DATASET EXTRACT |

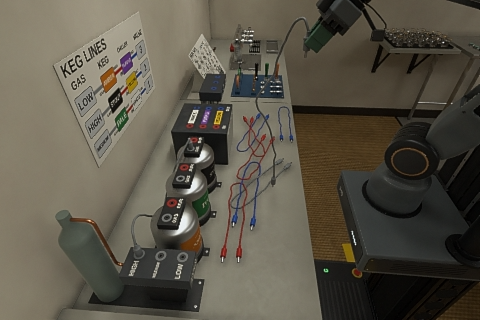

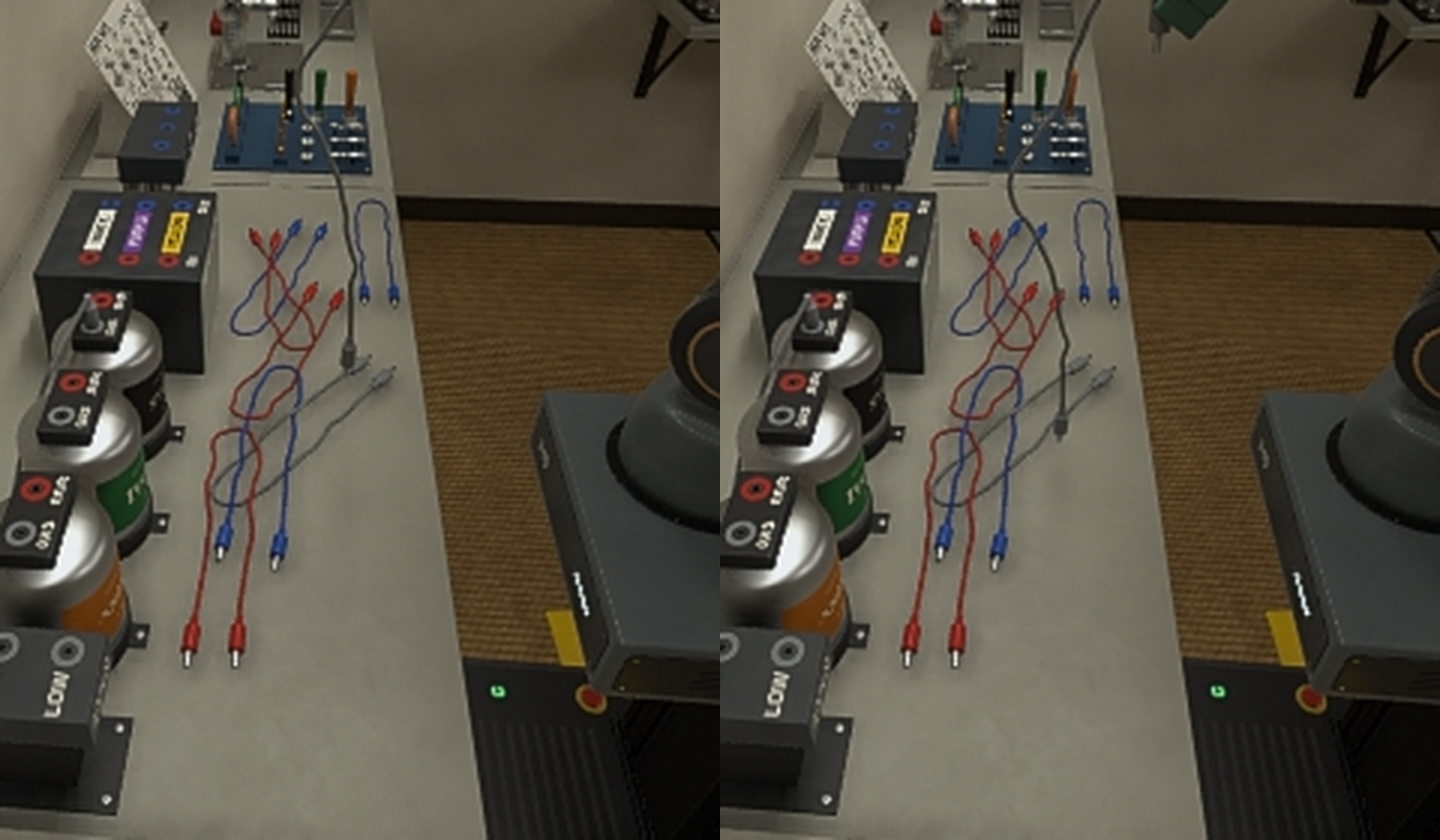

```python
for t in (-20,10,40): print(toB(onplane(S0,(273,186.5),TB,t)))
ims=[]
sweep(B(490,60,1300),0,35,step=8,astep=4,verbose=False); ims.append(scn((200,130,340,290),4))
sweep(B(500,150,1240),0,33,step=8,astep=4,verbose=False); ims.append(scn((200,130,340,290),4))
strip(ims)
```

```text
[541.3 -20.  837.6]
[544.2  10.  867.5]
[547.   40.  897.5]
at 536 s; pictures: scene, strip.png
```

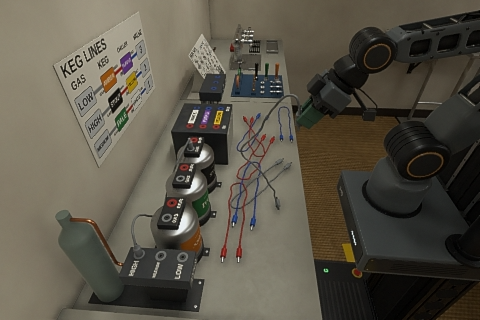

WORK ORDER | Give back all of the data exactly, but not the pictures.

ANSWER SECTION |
```python
for t in (-20,10,40): print(toB(onplane(S0,(273,186.5),TB,t)))
ims=[]
sweep(B(490,60,1300),0,35,step=8,astep=4,verbose=False); ims.append(scn((200,130,340,290),4))
sweep(B(500,150,1240),0,33,step=8,astep=4,verbose=False); ims.append(scn((200,130,340,290),4))
strip(ims)
```

```text
[541.3 -20.  837.6]
[544.2  10.  867.5]
[547.   40.  897.5]
at 536 s; pictures: scene, strip.png
```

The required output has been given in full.